In a recent move to regulate the crypto market, the UK's Financial Conduct Authority (FCA) has broadened its financial promotion regulations to include all cryptoasset service providers. The new rules, effective from Monday, require these firms to display risk warnings and implement a 24-hour cooling-off period for new customers. Non-compliant firms could face severe penalties, including website or app takedowns, unlimited fines, or even imprisonment.
On Sunday, October 8, 2023, two major crypto exchanges, HTX and KuCoin, were added to the FCA's warning list for operating without the required permissions. This indicates that users dealing with these firms will no longer have access to the Financial Ombudsman Service for dispute resolution or the Financial Services Compensation Scheme (FSCE) for compensation claims in case of firm collapse.

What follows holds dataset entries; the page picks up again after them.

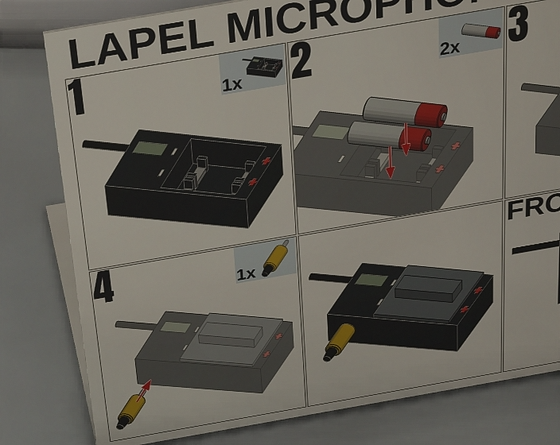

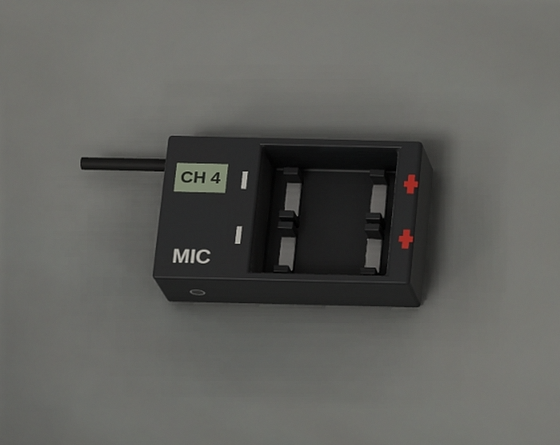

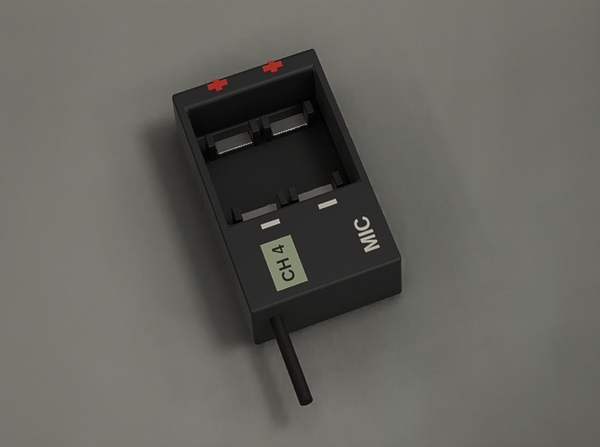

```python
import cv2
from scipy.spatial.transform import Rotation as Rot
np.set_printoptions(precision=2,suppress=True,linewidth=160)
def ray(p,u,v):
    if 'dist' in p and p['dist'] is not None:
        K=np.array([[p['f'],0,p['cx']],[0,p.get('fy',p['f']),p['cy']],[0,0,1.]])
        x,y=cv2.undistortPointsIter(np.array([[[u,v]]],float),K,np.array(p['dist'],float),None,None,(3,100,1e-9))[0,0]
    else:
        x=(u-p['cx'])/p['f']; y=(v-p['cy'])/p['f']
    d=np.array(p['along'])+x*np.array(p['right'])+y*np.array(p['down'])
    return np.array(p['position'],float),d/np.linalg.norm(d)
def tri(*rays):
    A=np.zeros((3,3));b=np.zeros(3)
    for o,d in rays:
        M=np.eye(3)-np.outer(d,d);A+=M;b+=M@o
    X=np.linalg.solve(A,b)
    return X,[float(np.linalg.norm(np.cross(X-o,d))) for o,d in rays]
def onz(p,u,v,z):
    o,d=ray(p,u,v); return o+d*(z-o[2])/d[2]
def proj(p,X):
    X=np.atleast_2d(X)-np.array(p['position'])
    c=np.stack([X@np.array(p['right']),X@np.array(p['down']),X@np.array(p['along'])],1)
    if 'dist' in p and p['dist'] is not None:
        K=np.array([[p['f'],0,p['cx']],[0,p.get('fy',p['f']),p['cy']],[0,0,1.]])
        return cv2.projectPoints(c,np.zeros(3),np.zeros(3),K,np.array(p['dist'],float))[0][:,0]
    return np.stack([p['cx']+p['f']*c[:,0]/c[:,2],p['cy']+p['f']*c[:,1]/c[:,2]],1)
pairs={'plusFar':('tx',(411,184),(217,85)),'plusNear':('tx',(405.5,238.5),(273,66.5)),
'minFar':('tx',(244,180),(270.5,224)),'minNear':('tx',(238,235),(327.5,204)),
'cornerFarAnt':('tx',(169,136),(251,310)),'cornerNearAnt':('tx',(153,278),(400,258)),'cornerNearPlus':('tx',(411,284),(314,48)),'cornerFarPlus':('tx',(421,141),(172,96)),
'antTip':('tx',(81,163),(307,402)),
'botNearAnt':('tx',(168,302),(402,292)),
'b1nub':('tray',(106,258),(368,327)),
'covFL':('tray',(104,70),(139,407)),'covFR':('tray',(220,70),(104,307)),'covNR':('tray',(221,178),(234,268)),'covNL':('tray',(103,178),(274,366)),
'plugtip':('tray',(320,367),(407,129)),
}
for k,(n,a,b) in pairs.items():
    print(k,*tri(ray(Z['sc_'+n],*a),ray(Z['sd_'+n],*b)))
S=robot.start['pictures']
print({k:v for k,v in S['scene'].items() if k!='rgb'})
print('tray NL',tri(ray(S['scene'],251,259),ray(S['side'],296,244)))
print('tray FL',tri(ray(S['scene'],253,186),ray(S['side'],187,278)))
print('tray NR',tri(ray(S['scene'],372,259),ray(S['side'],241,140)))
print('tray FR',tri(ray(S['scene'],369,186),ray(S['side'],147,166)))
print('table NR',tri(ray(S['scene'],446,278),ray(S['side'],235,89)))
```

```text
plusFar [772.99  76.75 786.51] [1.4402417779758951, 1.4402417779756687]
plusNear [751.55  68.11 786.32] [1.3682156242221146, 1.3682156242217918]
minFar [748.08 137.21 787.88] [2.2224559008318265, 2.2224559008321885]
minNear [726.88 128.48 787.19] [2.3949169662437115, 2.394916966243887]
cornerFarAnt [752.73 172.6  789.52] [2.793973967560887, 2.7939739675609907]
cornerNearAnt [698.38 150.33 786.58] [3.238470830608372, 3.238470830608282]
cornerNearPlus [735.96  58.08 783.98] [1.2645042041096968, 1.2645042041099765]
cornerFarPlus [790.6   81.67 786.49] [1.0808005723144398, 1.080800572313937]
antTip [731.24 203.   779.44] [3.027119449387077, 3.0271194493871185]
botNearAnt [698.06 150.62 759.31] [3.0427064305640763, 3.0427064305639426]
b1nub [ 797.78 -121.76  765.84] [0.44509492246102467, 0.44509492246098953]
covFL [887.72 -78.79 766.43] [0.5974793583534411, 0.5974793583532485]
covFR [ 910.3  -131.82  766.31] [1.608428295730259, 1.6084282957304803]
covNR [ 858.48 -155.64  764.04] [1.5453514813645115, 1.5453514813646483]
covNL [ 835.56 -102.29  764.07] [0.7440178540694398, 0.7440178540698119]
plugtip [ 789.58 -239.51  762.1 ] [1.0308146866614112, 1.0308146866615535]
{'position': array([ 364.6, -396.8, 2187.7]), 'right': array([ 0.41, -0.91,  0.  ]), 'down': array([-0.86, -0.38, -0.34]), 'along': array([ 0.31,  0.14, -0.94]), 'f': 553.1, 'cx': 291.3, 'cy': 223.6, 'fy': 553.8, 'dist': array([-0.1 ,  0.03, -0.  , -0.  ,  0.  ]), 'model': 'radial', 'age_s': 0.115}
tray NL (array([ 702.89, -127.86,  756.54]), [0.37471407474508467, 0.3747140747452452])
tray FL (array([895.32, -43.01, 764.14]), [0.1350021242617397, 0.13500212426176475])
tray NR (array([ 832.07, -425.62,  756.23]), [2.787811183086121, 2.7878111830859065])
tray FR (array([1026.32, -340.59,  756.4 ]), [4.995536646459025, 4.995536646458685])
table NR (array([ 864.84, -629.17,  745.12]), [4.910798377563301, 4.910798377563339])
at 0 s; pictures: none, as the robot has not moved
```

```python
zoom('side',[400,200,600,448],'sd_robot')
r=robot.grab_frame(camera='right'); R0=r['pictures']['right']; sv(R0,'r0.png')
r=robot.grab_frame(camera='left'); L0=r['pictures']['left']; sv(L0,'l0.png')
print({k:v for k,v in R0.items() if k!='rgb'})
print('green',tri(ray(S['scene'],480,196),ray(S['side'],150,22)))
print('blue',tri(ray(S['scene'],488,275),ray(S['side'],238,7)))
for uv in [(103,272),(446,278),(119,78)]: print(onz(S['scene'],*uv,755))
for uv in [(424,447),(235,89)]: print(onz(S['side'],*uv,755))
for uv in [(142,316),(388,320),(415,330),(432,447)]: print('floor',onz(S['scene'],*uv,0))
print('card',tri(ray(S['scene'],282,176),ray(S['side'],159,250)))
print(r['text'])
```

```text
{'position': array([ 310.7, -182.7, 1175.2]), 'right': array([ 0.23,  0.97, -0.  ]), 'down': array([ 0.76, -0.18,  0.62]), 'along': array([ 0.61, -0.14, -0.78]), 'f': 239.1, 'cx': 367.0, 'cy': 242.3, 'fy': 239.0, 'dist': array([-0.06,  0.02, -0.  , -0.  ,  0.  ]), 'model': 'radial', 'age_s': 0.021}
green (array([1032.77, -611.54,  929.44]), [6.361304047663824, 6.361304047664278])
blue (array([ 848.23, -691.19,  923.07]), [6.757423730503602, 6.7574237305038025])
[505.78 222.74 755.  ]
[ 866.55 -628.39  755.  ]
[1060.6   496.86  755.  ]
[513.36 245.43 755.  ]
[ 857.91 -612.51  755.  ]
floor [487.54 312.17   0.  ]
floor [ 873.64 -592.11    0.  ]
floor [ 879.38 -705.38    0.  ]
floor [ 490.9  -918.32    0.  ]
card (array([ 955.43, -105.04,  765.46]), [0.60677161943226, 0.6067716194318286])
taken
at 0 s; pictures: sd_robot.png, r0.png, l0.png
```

The FCA has also warned leading crypto exchanges such as Huobi and 147 other firms for marketing their services without proper authorization. While Huobi denies operating in the UK, KuCoin and Binance have demonstrated their commitment to compliance - the latter by unveiling its UK domain.
In addition to exchanges, the FCA is also monitoring crypto custodial solution providers. Recently, it licensed Komainu as a custodian wallet provider, allowing its platform, Komainu Connect, to provide collateral management services.
The new regulations also mandate FCA registration and advertising approval by an FCA-authorized firm. Firms can apply for flexibility to make necessary back-office changes. Notably, several companies including Revolut, Binance, and Coinbase (NASDAQ:COIN) have already adopted these changes and informed customers via email notifications.
Lucy Castledine from the FCA confirmed to Bloomberg News that they are constantly updating the list of regulatory violators. The recent actions highlight the increasing scrutiny of crypto firms by regulators worldwide as they aim to protect consumers in the rapidly expanding digital asset market.